116:20 — Joint chance-constrained optimization with continuous distributions

Input parameters of optimization problems are often affected by uncertainties. Chance constraints are a common way to model stochastic uncertainties in the constraints. We consider joint chance-constrained optimization problems with continuous distributions and non-convex constraint functions. For this difficult class of problems, no efficient general solution approaches exist. We propose a gradient-based approach to approximately solve the joint chance-constrained problems. Therefore, we approximate the original problem by smoothing indicator functions and penalize a violation of the smoothed constraint in the objective function. The approximation problem is solved with the Continuous Stochastic Gradient method, a variant of the stochastic gradient descent with improved convergence properties that has recently been introduced in the literature. Furthermore, we provide a convergence theory for the smoothing and penalty approximations with sequences of increasing smoothing and penalty parameters. Under very mild assumptions, our approach is applicable to a wide range of joint chance-constrained optimization problems. We illustrate the efficiency of our approach for difficult practical problems with an application to gas networks. The numerical experiments demonstrate that the approach quickly finds nearly feasible solutions for difficult joint chance-constrained problems with non-convex constraint functions and continuous distributions, even for realistically-sized instances.

216:50 — Self-Structured Importance Sampling for Chance-Constrained Optimization

Chance constraints naturally emerge in systems where reducing risk is crucial, particularly those exposed to high-impact but rare events such as natural disasters, infrastructure failures, and financial crashes. However, the rarity of such events renders the solution of chance-constrained models impractical using naive Monte Carlo methods.
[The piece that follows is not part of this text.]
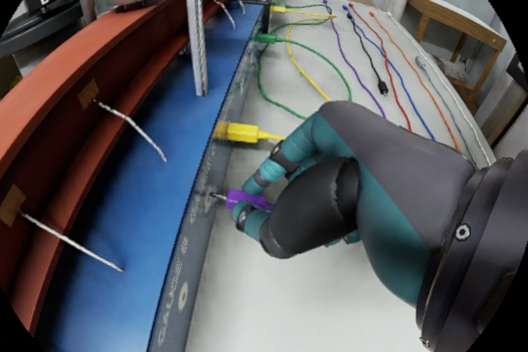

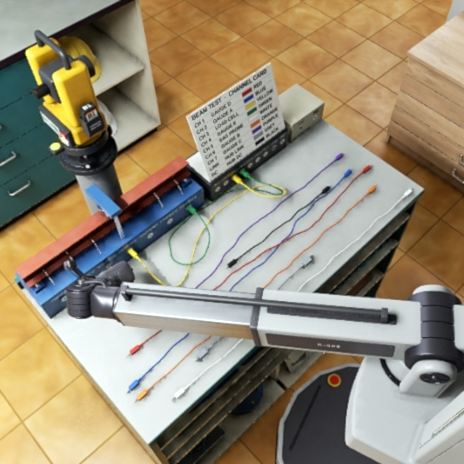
Importance sampling can be a viable solution method in such cases, as it employs an alternate probability distribution to generate samples more frequently from rare-event regions. Nonetheless, the challenge of selecting an appropriate alternate distribution that is effective for all decision variables across various problems remains unresolved. Most existing strategies are problem-specific, necessitating an in-depth understanding of the system's dynamics. Our work adapts the self-structured importance sampling (SSIS) method, recently proposed by Deo \&; Murthy, to develop a new algorithm for solving chance-constrained problems. This method transforms samples generated through naive Monte Carlo to samples that more accurately represent rare region behavior and can be universally applied across a wide range of constraint functions and probability distributions. Our results demonstrate that the proposed algorithm can substantially outperform Monte Carlo sampling in terms of both feasibility and optimality, even with small sample sizes.

317:20 — Chance-Constrained Optimization for Uncertain Contact-Rich Systems

Designing controllers for contact-rich systems is known to be challenging due to the non-smooth dynamics. In general, the parameters involved in contact-rich systems such as friction coefficients are very difficult to estimate perfectly. This can lead to poor performance during execution. However, considering uncertainties for contact-rich systems is even more challenging and very little understood in open literature. In this talk, we talk about novel insight regarding stochastic contact-rich systems and present a novel contact-aware covariance controller for the same. The proposed formulation highlights a very fundamental treatment of stochastic contact-rich systems using sample average approximation. Furthermore, a novel non-linear programming method using bilevel optimization is proposed, resulting in much better computation compared to the mixed-integer optimization-based stochastic optimization, which has been used in the covariance steering community. This paper makes an important contribution toward safe manipulation and locomotion in the real world using stochastic contact-rich models.